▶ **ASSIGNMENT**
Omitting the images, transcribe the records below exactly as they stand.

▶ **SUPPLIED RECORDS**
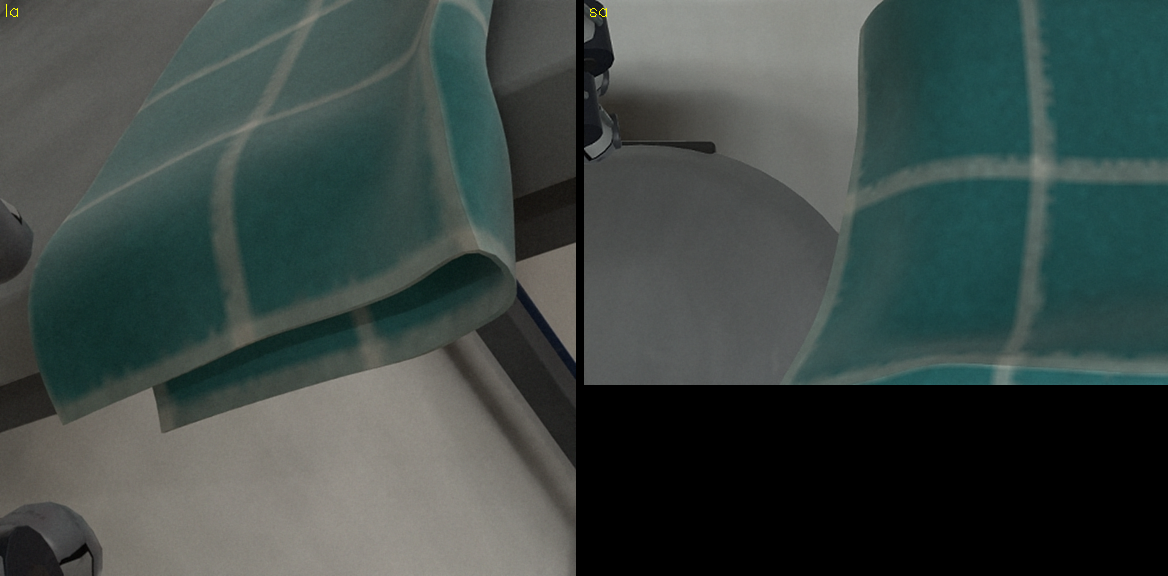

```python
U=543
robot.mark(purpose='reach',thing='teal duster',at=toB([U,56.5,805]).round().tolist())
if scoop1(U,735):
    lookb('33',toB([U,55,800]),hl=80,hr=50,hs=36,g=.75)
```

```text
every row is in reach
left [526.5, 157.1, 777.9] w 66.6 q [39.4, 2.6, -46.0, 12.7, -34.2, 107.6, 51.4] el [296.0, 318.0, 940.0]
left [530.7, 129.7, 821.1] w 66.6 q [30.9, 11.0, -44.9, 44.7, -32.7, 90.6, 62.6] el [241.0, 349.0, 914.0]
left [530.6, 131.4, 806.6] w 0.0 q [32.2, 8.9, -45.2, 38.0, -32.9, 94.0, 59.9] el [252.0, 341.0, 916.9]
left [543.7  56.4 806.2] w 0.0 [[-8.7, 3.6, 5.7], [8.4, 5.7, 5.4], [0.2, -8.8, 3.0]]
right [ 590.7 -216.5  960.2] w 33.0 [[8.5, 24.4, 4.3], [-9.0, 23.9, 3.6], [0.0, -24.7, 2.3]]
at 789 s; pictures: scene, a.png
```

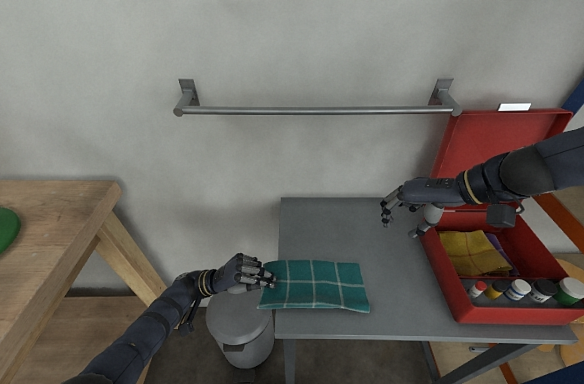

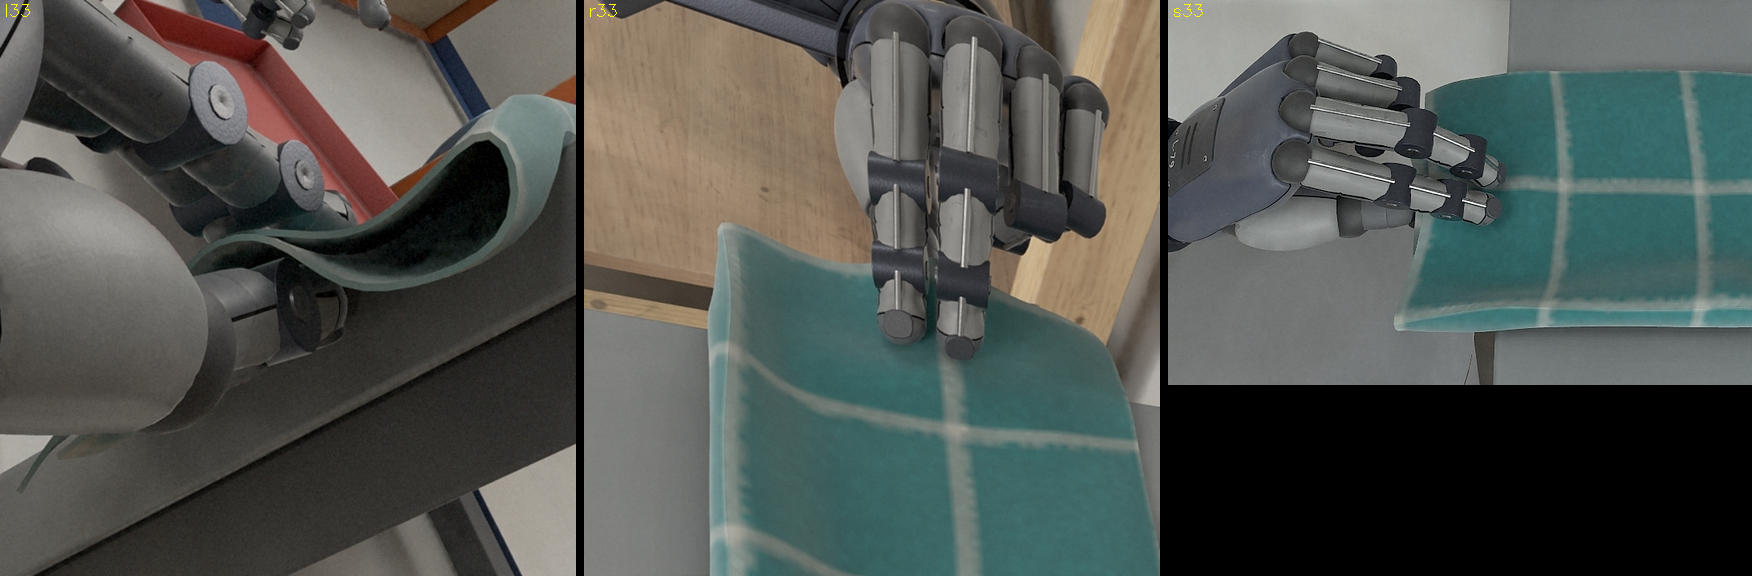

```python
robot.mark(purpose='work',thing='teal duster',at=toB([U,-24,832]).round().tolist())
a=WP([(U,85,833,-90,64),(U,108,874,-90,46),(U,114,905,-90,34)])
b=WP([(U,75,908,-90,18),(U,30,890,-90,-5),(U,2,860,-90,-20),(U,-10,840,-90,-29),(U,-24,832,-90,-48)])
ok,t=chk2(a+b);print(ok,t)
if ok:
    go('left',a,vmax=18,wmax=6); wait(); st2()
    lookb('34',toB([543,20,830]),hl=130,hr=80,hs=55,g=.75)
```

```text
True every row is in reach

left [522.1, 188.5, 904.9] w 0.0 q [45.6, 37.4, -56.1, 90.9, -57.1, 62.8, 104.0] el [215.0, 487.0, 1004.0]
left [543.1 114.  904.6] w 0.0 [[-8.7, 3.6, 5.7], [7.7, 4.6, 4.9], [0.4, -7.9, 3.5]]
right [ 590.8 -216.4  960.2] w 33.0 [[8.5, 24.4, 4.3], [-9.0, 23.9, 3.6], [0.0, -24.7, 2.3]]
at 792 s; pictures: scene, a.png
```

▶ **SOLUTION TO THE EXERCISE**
```python
U=543
robot.mark(purpose='reach',thing='teal duster',at=toB([U,56.5,805]).round().tolist())
if scoop1(U,735):
    lookb('33',toB([U,55,800]),hl=80,hr=50,hs=36,g=.75)
```

```text
every row is in reach
left [526.5, 157.1, 777.9] w 66.6 q [39.4, 2.6, -46.0, 12.7, -34.2, 107.6, 51.4] el [296.0, 318.0, 940.0]
left [530.7, 129.7, 821.1] w 66.6 q [30.9, 11.0, -44.9, 44.7, -32.7, 90.6, 62.6] el [241.0, 349.0, 914.0]
left [530.6, 131.4, 806.6] w 0.0 q [32.2, 8.9, -45.2, 38.0, -32.9, 94.0, 59.9] el [252.0, 341.0, 916.9]
left [543.7  56.4 806.2] w 0.0 [[-8.7, 3.6, 5.7], [8.4, 5.7, 5.4], [0.2, -8.8, 3.0]]
right [ 590.7 -216.5  960.2] w 33.0 [[8.5, 24.4, 4.3], [-9.0, 23.9, 3.6], [0.0, -24.7, 2.3]]
at 789 s; pictures: scene, a.png
```



```python
robot.mark(purpose='work',thing='teal duster',at=toB([U,-24,832]).round().tolist())
a=WP([(U,85,833,-90,64),(U,108,874,-90,46),(U,114,905,-90,34)])
b=WP([(U,75,908,-90,18),(U,30,890,-90,-5),(U,2,860,-90,-20),(U,-10,840,-90,-29),(U,-24,832,-90,-48)])
ok,t=chk2(a+b);print(ok,t)
if ok:
    go('left',a,vmax=18,wmax=6); wait(); st2()
    lookb('34',toB([543,20,830]),hl=130,hr=80,hs=55,g=.75)
```

```text
True every row is in reach

left [522.1, 188.5, 904.9] w 0.0 q [45.6, 37.4, -56.1, 90.9, -57.1, 62.8, 104.0] el [215.0, 487.0, 1004.0]
left [543.1 114.  904.6] w 0.0 [[-8.7, 3.6, 5.7], [7.7, 4.6, 4.9], [0.4, -7.9, 3.5]]
right [ 590.8 -216.4  960.2] w 33.0 [[8.5, 24.4, 4.3], [-9.0, 23.9, 3.6], [0.0, -24.7, 2.3]]
at 792 s; pictures: scene, a.png
```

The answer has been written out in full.